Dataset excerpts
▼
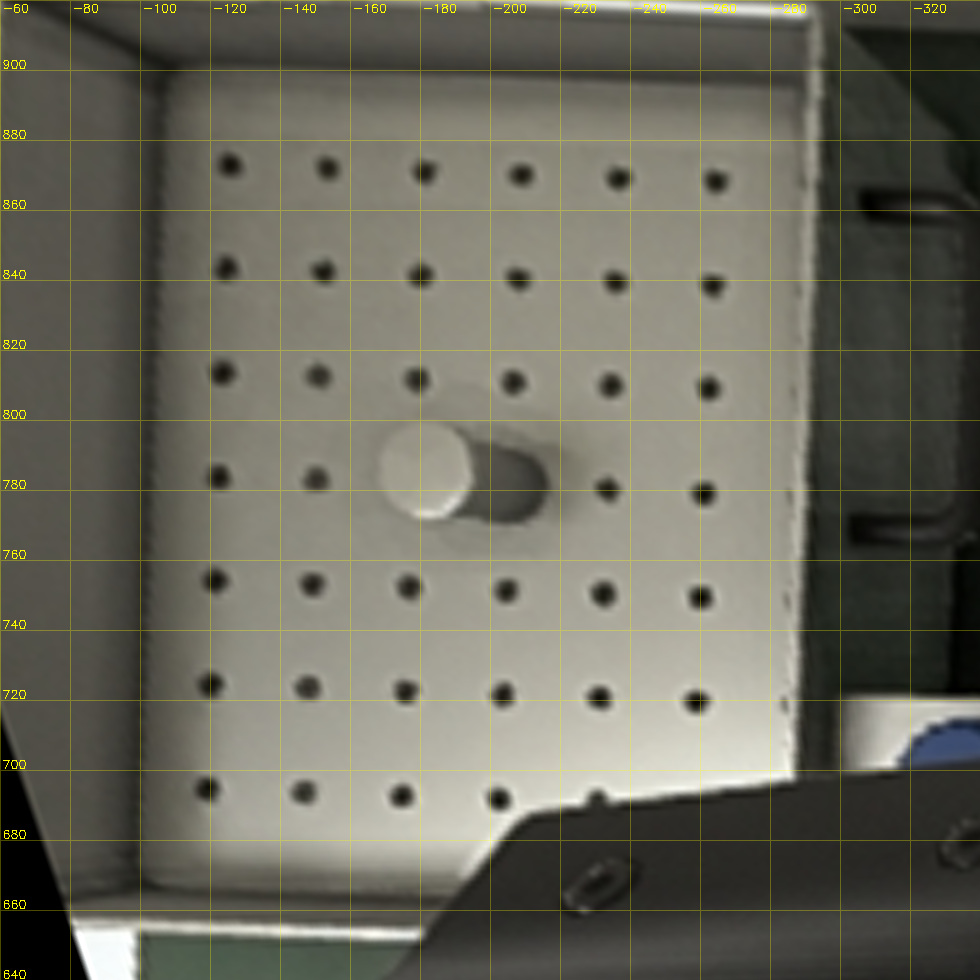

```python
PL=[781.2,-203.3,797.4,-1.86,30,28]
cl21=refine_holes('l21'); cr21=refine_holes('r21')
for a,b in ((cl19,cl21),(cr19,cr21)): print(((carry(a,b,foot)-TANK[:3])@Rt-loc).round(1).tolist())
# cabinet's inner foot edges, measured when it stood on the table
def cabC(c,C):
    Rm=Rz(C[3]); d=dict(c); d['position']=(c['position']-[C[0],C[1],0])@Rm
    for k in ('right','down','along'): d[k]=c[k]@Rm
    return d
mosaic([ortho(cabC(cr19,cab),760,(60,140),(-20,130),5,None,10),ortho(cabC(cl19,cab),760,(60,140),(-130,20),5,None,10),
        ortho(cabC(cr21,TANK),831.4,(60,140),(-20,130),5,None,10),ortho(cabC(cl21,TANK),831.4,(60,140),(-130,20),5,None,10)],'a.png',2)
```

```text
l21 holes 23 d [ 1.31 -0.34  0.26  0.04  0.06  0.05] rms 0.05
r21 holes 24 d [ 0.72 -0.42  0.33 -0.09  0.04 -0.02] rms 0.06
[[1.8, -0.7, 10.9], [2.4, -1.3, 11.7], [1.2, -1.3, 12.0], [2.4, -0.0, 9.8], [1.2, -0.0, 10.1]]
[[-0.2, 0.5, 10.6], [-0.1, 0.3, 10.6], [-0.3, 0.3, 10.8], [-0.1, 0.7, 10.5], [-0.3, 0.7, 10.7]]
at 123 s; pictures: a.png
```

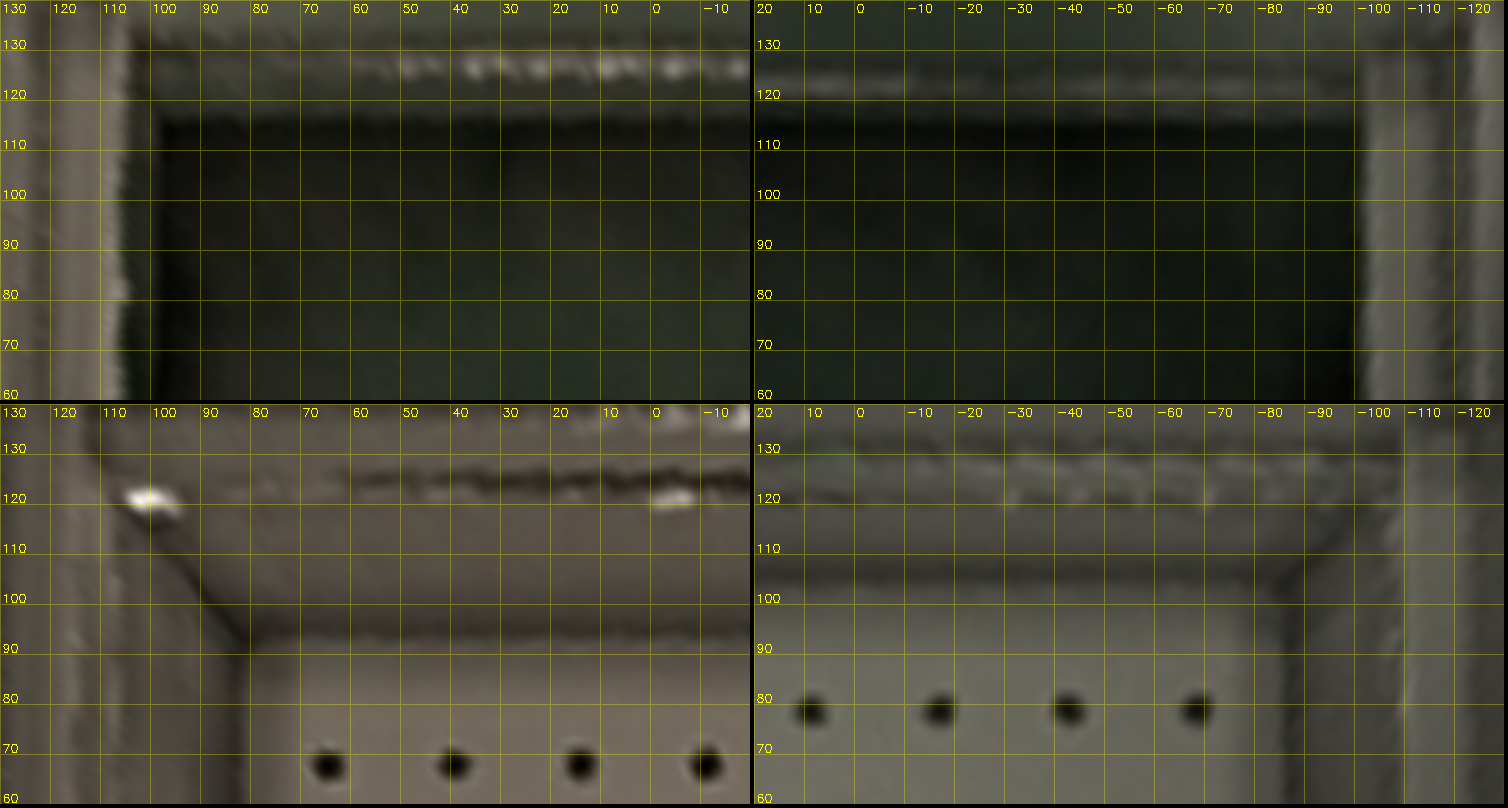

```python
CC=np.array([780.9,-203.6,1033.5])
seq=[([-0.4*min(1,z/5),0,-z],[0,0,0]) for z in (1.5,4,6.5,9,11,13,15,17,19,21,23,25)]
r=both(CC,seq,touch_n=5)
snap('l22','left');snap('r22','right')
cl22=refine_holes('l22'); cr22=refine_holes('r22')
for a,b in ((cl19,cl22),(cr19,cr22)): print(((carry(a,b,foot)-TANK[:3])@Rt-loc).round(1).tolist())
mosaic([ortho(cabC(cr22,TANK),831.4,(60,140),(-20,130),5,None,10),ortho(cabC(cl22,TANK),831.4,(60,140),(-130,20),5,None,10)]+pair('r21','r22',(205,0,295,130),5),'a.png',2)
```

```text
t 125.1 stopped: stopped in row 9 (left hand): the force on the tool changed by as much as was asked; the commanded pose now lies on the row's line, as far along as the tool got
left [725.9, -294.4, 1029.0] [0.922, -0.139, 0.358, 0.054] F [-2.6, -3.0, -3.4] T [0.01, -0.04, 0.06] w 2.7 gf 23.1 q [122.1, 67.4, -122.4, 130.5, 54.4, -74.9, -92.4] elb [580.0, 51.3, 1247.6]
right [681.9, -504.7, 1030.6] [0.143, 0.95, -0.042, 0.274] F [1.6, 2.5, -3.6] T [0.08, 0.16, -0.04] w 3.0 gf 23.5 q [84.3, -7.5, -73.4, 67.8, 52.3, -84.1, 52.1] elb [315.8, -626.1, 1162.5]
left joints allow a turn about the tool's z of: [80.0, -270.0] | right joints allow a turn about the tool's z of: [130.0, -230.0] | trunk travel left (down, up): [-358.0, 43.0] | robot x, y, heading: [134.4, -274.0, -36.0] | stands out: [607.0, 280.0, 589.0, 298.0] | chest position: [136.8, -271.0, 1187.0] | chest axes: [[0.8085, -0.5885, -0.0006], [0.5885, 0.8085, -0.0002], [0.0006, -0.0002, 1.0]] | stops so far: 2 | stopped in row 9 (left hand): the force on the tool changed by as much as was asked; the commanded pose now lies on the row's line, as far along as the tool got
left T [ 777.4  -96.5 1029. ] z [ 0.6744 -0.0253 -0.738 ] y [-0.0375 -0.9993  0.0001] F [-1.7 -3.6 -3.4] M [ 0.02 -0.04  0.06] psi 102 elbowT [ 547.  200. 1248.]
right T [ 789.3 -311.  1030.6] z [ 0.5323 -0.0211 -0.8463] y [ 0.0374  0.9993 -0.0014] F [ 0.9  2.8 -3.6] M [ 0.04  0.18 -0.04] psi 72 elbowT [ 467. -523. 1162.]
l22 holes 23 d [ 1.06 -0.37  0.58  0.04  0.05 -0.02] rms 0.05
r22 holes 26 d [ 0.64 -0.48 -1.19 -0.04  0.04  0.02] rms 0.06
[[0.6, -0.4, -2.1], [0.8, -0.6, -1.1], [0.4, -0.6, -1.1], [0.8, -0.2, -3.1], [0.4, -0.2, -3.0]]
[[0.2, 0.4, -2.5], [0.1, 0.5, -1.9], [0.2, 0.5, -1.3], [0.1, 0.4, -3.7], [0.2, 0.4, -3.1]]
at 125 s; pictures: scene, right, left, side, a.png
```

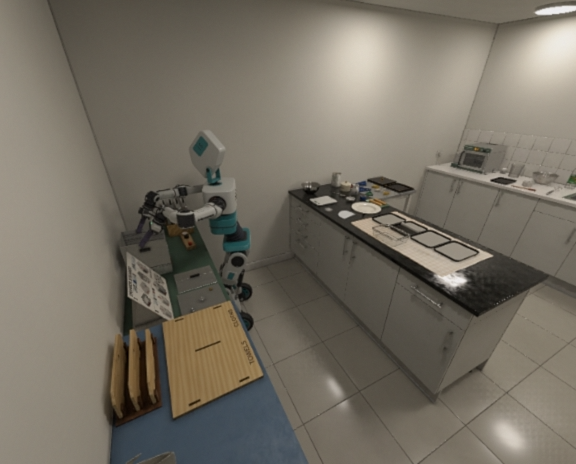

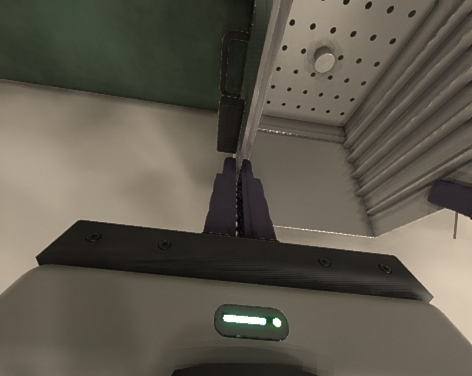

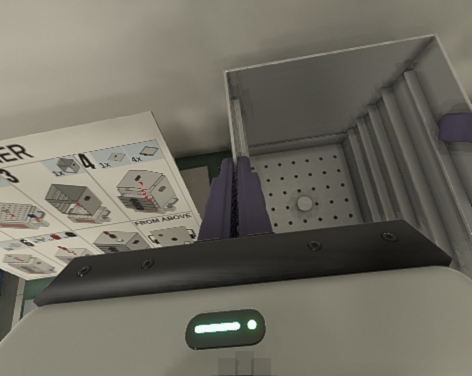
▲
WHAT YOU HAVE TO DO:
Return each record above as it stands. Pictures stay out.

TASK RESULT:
```python
PL=[781.2,-203.3,797.4,-1.86,30,28]
cl21=refine_holes('l21'); cr21=refine_holes('r21')
for a,b in ((cl19,cl21),(cr19,cr21)): print(((carry(a,b,foot)-TANK[:3])@Rt-loc).round(1).tolist())
# cabinet's inner foot edges, measured when it stood on the table
def cabC(c,C):
    Rm=Rz(C[3]); d=dict(c); d['position']=(c['position']-[C[0],C[1],0])@Rm
    for k in ('right','down','along'): d[k]=c[k]@Rm
    return d
mosaic([ortho(cabC(cr19,cab),760,(60,140),(-20,130),5,None,10),ortho(cabC(cl19,cab),760,(60,140),(-130,20),5,None,10),
        ortho(cabC(cr21,TANK),831.4,(60,140),(-20,130),5,None,10),ortho(cabC(cl21,TANK),831.4,(60,140),(-130,20),5,None,10)],'a.png',2)
```

```text
l21 holes 23 d [ 1.31 -0.34  0.26  0.04  0.06  0.05] rms 0.05
r21 holes 24 d [ 0.72 -0.42  0.33 -0.09  0.04 -0.02] rms 0.06
[[1.8, -0.7, 10.9], [2.4, -1.3, 11.7], [1.2, -1.3, 12.0], [2.4, -0.0, 9.8], [1.2, -0.0, 10.1]]
[[-0.2, 0.5, 10.6], [-0.1, 0.3, 10.6], [-0.3, 0.3, 10.8], [-0.1, 0.7, 10.5], [-0.3, 0.7, 10.7]]
at 123 s; pictures: a.png
```


```python
CC=np.array([780.9,-203.6,1033.5])
seq=[([-0.4*min(1,z/5),0,-z],[0,0,0]) for z in (1.5,4,6.5,9,11,13,15,17,19,21,23,25)]
r=both(CC,seq,touch_n=5)
snap('l22','left');snap('r22','right')
cl22=refine_holes('l22'); cr22=refine_holes('r22')
for a,b in ((cl19,cl22),(cr19,cr22)): print(((carry(a,b,foot)-TANK[:3])@Rt-loc).round(1).tolist())
mosaic([ortho(cabC(cr22,TANK),831.4,(60,140),(-20,130),5,None,10),ortho(cabC(cl22,TANK),831.4,(60,140),(-130,20),5,None,10)]+pair('r21','r22',(205,0,295,130),5),'a.png',2)
```

```text
t 125.1 stopped: stopped in row 9 (left hand): the force on the tool changed by as much as was asked; the commanded pose now lies on the row's line, as far along as the tool got
left [725.9, -294.4, 1029.0] [0.922, -0.139, 0.358, 0.054] F [-2.6, -3.0, -3.4] T [0.01, -0.04, 0.06] w 2.7 gf 23.1 q [122.1, 67.4, -122.4, 130.5, 54.4, -74.9, -92.4] elb [580.0, 51.3, 1247.6]
right [681.9, -504.7, 1030.6] [0.143, 0.95, -0.042, 0.274] F [1.6, 2.5, -3.6] T [0.08, 0.16, -0.04] w 3.0 gf 23.5 q [84.3, -7.5, -73.4, 67.8, 52.3, -84.1, 52.1] elb [315.8, -626.1, 1162.5]
left joints allow a turn about the tool's z of: [80.0, -270.0] | right joints allow a turn about the tool's z of: [130.0, -230.0] | trunk travel left (down, up): [-358.0, 43.0] | robot x, y, heading: [134.4, -274.0, -36.0] | stands out: [607.0, 280.0, 589.0, 298.0] | chest position: [136.8, -271.0, 1187.0] | chest axes: [[0.8085, -0.5885, -0.0006], [0.5885, 0.8085, -0.0002], [0.0006, -0.0002, 1.0]] | stops so far: 2 | stopped in row 9 (left hand): the force on the tool changed by as much as was asked; the commanded pose now lies on the row's line, as far along as the tool got
left T [ 777.4  -96.5 1029. ] z [ 0.6744 -0.0253 -0.738 ] y [-0.0375 -0.9993  0.0001] F [-1.7 -3.6 -3.4] M [ 0.02 -0.04  0.06] psi 102 elbowT [ 547.  200. 1248.]
right T [ 789.3 -311.  1030.6] z [ 0.5323 -0.0211 -0.8463] y [ 0.0374  0.9993 -0.0014] F [ 0.9  2.8 -3.6] M [ 0.04  0.18 -0.04] psi 72 elbowT [ 467. -523. 1162.]
l22 holes 23 d [ 1.06 -0.37  0.58  0.04  0.05 -0.02] rms 0.05
r22 holes 26 d [ 0.64 -0.48 -1.19 -0.04  0.04  0.02] rms 0.06
[[0.6, -0.4, -2.1], [0.8, -0.6, -1.1], [0.4, -0.6, -1.1], [0.8, -0.2, -3.1], [0.4, -0.2, -3.0]]
[[0.2, 0.4, -2.5], [0.1, 0.5, -1.9], [0.2, 0.5, -1.3], [0.1, 0.4, -3.7], [0.2, 0.4, -3.1]]
at 125 s; pictures: scene, right, left, side, a.png
```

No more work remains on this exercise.